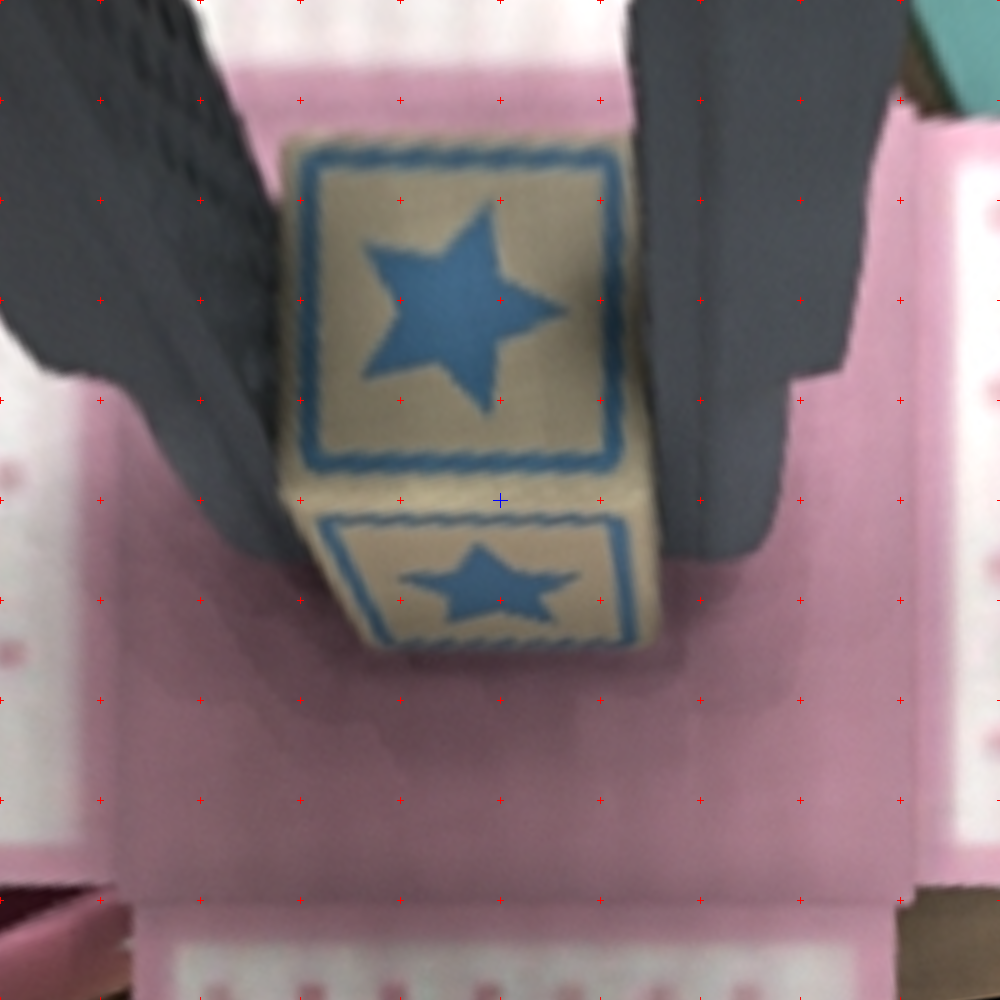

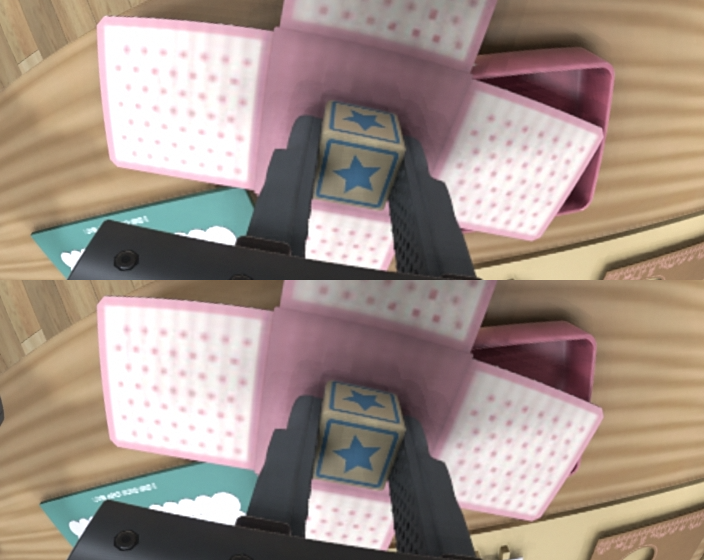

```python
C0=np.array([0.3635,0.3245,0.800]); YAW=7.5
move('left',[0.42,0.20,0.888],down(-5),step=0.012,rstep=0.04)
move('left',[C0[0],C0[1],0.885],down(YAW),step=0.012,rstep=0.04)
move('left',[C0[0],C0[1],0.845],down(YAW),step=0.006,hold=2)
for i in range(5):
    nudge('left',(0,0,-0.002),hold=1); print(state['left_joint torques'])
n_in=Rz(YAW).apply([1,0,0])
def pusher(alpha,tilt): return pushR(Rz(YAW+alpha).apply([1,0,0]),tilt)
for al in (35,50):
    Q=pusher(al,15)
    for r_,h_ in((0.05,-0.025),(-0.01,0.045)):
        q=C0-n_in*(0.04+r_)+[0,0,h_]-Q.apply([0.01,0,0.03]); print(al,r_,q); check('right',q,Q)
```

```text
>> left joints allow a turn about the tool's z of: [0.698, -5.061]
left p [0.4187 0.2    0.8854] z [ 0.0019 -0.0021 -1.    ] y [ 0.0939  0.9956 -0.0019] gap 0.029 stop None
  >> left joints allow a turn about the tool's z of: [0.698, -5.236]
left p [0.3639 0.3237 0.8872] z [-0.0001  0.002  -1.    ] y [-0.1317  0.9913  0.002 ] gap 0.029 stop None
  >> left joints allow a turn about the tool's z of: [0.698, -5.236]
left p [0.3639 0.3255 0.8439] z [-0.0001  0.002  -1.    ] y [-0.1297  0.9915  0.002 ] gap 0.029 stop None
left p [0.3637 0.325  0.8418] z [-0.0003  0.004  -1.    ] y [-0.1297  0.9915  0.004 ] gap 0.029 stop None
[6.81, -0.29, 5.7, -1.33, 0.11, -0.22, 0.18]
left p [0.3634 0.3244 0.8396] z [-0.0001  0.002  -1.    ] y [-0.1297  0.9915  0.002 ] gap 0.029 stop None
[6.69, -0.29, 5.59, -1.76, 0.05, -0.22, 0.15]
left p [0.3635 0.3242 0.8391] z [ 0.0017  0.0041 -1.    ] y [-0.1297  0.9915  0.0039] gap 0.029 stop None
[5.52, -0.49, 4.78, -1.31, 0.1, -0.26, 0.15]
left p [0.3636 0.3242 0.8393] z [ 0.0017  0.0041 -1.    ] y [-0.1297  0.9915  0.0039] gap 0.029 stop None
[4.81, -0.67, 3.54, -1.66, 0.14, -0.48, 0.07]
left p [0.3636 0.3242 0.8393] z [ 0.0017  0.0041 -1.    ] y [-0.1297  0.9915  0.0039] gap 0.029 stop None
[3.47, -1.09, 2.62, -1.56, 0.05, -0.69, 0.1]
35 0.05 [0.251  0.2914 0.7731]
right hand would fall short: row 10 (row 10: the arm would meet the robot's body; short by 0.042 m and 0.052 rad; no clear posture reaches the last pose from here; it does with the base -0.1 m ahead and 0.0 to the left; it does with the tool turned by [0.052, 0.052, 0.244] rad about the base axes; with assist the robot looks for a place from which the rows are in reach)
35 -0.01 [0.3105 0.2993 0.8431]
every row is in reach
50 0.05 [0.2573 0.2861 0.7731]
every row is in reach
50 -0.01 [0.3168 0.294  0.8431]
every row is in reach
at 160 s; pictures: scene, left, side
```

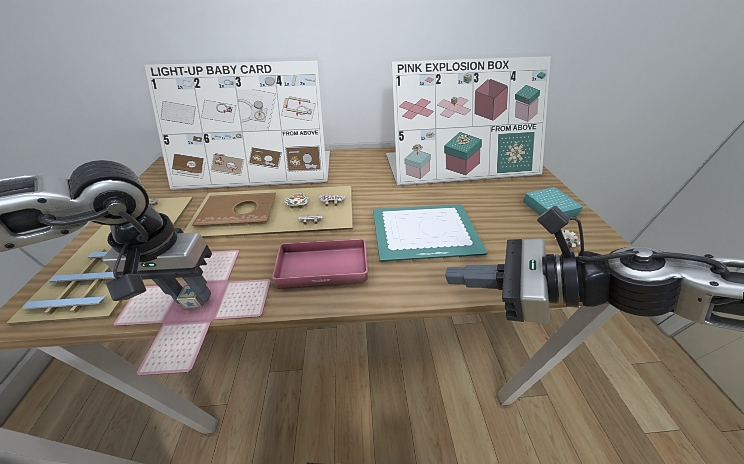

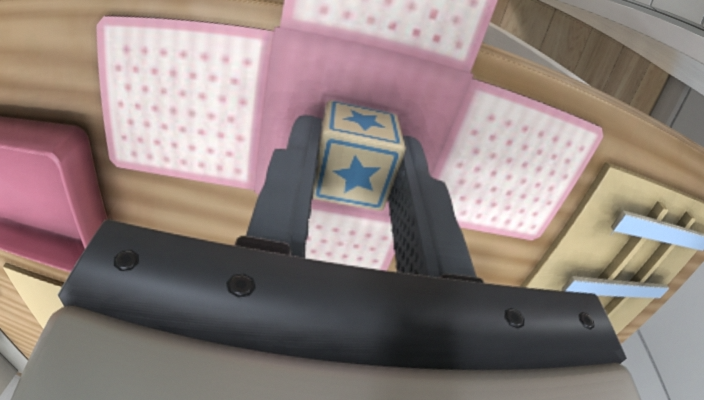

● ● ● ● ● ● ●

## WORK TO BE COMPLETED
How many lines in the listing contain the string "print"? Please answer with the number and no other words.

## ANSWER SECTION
2